New impeller, new thermostat.At idle it seems to be running rather warm. With a non contact thermometer, it reads around 160 to 167 degrees. Checked on the starboard side, on the side of the cylinders and top.
My other thermostat motors usually read in the 140’s.
What do others with this type of 18hp get for idle temps?Also, when watching the spray out of the mid section relief at idle, I can watch it go back and fourth from a light spray, to a heavy flow as the stat opens and closes. It goes repeatedly from open to closed, and steaming hot water comes out when opened. Again, this is at idle, in a barrel, plenty deep in the water. Haven’t tested it on a boat yet.

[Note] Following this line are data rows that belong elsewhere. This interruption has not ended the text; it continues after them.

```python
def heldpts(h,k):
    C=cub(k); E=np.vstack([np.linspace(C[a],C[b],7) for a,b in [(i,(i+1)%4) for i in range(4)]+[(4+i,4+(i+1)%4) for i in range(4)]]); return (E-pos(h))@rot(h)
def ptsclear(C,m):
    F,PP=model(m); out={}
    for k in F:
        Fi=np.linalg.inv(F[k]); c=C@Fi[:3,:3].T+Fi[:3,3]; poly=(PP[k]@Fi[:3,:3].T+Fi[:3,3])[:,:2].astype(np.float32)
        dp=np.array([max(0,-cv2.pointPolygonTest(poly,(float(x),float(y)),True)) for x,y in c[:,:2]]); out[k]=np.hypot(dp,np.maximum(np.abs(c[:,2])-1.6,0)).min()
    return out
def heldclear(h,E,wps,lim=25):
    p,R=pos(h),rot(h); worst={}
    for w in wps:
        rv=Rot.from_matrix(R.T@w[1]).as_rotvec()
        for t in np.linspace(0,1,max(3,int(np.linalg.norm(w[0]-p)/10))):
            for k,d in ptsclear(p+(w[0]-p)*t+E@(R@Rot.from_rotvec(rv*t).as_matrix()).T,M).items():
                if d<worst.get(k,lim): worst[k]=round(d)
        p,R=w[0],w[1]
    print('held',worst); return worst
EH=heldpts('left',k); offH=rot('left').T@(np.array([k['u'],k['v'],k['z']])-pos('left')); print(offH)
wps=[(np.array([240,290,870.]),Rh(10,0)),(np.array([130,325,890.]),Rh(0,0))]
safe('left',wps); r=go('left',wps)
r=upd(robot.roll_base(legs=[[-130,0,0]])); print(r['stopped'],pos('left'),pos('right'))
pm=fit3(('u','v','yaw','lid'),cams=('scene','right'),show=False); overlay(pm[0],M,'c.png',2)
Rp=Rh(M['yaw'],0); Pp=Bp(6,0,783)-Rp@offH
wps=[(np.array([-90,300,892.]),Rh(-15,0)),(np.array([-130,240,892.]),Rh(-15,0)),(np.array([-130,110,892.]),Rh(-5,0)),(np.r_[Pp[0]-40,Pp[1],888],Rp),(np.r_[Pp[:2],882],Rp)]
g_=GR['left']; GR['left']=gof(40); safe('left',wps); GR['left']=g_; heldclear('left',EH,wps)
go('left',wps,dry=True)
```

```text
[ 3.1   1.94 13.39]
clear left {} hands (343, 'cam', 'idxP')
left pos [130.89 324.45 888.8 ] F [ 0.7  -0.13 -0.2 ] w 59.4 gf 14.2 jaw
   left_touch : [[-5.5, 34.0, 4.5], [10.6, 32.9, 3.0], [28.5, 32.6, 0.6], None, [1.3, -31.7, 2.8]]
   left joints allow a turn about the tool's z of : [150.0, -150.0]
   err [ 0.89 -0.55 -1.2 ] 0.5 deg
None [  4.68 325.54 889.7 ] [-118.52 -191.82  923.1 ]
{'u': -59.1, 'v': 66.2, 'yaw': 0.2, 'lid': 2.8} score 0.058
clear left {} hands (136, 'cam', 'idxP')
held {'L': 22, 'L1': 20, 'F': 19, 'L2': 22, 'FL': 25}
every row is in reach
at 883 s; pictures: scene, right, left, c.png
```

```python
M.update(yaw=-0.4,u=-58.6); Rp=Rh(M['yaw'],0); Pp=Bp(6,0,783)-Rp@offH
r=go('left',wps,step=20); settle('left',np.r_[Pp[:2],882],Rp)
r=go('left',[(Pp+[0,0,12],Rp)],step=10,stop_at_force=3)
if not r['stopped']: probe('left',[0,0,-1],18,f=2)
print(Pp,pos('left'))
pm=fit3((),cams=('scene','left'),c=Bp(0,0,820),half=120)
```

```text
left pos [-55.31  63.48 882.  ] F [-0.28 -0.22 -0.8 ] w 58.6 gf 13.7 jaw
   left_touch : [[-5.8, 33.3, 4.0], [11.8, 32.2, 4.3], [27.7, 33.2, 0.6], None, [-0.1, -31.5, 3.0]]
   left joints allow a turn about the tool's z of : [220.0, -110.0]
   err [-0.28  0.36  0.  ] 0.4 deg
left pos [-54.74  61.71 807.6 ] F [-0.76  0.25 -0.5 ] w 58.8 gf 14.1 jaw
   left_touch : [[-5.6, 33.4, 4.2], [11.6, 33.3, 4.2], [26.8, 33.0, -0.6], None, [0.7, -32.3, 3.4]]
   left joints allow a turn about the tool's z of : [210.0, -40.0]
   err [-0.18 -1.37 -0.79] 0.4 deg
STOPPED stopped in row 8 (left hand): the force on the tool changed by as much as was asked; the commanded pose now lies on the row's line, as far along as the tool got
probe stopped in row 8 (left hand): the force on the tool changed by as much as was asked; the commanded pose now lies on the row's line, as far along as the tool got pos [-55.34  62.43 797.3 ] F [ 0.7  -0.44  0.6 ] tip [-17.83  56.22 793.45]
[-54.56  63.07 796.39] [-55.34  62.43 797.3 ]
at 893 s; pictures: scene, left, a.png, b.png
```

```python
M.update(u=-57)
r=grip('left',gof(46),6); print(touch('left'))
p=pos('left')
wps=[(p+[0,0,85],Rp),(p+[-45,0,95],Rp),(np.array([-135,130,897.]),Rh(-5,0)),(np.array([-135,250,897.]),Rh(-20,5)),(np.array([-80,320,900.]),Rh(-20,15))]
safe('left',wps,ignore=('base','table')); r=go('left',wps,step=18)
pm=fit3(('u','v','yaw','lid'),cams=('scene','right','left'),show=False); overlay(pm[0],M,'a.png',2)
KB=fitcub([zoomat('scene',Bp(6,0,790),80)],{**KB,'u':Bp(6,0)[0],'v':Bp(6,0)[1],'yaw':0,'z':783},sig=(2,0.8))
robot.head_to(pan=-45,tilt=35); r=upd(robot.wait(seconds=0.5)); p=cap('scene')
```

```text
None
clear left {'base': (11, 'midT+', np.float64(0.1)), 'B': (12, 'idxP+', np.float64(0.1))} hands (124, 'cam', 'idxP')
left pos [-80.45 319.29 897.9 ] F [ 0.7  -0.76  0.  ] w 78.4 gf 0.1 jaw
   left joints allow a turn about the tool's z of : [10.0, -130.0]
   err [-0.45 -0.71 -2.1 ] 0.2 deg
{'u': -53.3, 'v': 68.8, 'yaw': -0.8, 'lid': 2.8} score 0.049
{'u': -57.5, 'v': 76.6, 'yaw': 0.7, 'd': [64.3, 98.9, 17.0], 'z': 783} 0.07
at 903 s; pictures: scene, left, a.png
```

Wrong temp thermostat perhaps?
Is this cycling normal for this motor?One other question. The stat is in the grommet groove, but which way does the thermostat rubber grommet face? Does the extended part of the grommet face up or down? It will fit both ways. I think I remember putting it on facing down.
September 22, 2016 at 12:55 am #44483My 1959 Evinrude Fastwin 18 runs at between 162 and 168 in the barrel at high idle. It runs a little cooler at WOT on the boat. Seems to run 158-164 after a blast around the lake. Also measured with an infrared non contact thermometer. I think your temp is OK and it sounds like your thermostat is functioning as it should.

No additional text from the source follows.